Image Retrieval Methods in the Dissimilarity Space
- URL: http://arxiv.org/abs/2412.08618v1
- Date: Wed, 11 Dec 2024 18:39:32 GMT
- Title: Image Retrieval Methods in the Dissimilarity Space
- Authors: Madhu Kiran, Kartikey Vishnu, Rafael M. O. Cruz, Eric Granger,
- Abstract summary: We argue that the feature dissimilarity space is more suitable for similarity matching.
We also propose a dichotomy transformation to project query and reference embeddings into a single embedding in the dissimilarity space.
As opposed to comparing the distance between queries and reference embeddings, we show the benefits of classifying the single dissimilarity space embedding.

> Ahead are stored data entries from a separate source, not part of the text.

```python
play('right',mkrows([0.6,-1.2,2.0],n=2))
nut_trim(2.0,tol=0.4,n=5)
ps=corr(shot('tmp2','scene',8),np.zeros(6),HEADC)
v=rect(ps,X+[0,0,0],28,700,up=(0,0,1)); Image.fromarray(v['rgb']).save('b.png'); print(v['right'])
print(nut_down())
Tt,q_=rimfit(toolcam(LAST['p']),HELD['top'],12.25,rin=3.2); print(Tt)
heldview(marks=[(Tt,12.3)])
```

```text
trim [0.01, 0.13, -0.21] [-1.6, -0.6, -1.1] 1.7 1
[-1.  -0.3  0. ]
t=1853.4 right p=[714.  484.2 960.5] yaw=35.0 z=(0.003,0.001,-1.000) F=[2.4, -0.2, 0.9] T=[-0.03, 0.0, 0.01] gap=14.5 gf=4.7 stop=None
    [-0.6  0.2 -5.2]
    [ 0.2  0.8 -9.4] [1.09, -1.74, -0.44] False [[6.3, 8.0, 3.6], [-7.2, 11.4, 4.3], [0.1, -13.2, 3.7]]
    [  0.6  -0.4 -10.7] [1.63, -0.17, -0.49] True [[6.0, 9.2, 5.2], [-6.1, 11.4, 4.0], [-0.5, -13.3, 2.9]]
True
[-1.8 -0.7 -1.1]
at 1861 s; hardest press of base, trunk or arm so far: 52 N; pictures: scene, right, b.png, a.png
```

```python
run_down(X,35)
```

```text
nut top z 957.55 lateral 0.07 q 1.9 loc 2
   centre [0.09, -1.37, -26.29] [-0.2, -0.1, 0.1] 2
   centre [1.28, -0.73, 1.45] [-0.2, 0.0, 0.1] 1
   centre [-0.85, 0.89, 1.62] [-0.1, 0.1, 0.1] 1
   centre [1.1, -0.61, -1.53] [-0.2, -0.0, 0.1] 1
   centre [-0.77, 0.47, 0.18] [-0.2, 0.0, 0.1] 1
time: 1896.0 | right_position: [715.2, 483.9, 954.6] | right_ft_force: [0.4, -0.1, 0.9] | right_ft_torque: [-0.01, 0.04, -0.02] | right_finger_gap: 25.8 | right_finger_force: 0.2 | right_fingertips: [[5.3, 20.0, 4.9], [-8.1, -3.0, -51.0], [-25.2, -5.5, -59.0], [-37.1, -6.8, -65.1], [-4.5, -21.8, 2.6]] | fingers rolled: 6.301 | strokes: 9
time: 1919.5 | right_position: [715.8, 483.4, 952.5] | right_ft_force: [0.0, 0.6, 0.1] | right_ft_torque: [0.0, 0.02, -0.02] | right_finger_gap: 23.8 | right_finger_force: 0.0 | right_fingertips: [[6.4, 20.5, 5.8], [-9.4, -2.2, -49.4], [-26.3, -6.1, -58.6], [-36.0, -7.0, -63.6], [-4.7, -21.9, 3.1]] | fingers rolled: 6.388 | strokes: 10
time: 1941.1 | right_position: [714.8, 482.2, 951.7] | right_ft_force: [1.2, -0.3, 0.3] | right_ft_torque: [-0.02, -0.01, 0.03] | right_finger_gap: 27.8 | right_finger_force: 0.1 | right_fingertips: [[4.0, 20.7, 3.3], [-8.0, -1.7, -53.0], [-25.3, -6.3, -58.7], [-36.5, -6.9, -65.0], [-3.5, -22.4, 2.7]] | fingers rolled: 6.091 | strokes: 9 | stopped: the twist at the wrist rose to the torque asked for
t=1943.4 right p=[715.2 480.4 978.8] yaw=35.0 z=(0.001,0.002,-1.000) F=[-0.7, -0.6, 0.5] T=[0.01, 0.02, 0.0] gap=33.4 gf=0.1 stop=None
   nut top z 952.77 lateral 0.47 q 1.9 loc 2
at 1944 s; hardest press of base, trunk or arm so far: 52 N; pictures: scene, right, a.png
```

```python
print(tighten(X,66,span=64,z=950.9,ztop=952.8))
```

- Score: 10.00342846297521
- License:
- Abstract: Image retrieval methods rely on metric learning to train backbone feature extraction models that can extract discriminant queries and reference (gallery) feature representations for similarity matching. Although state-of-the-art accuracy has improved considerably with the advent of deep learning (DL) models trained on large datasets, image retrieval remains challenging in many real-world video analytics and surveillance applications, e.g., person re-identification. Using the Euclidean space for matching limits the performance in real-world applications due to the curse of dimensionality, overfitting, and sensitivity to noisy data. We argue that the feature dissimilarity space is more suitable for similarity matching, and propose a dichotomy transformation to project query and reference embeddings into a single embedding in the dissimilarity space. We also advocate for end-to-end training of a backbone and binary classification models for pair-wise matching. As opposed to comparing the distance between queries and reference embeddings, we show the benefits of classifying the single dissimilarity space embedding (as similar or dissimilar), especially when trained end-to-end. We propose a method to train the max-margin classifier together with the backbone feature extractor by applying constraints to the L2 norm of the classifier weights along with the hinge loss. Our extensive experiments on challenging image retrieval datasets and using diverse feature extraction backbones highlight the benefits of similarity matching in the dissimilarity space. In particular, when jointly training the feature extraction backbone and regularised classifier for matching, the dissimilarity space provides a higher level of accuracy.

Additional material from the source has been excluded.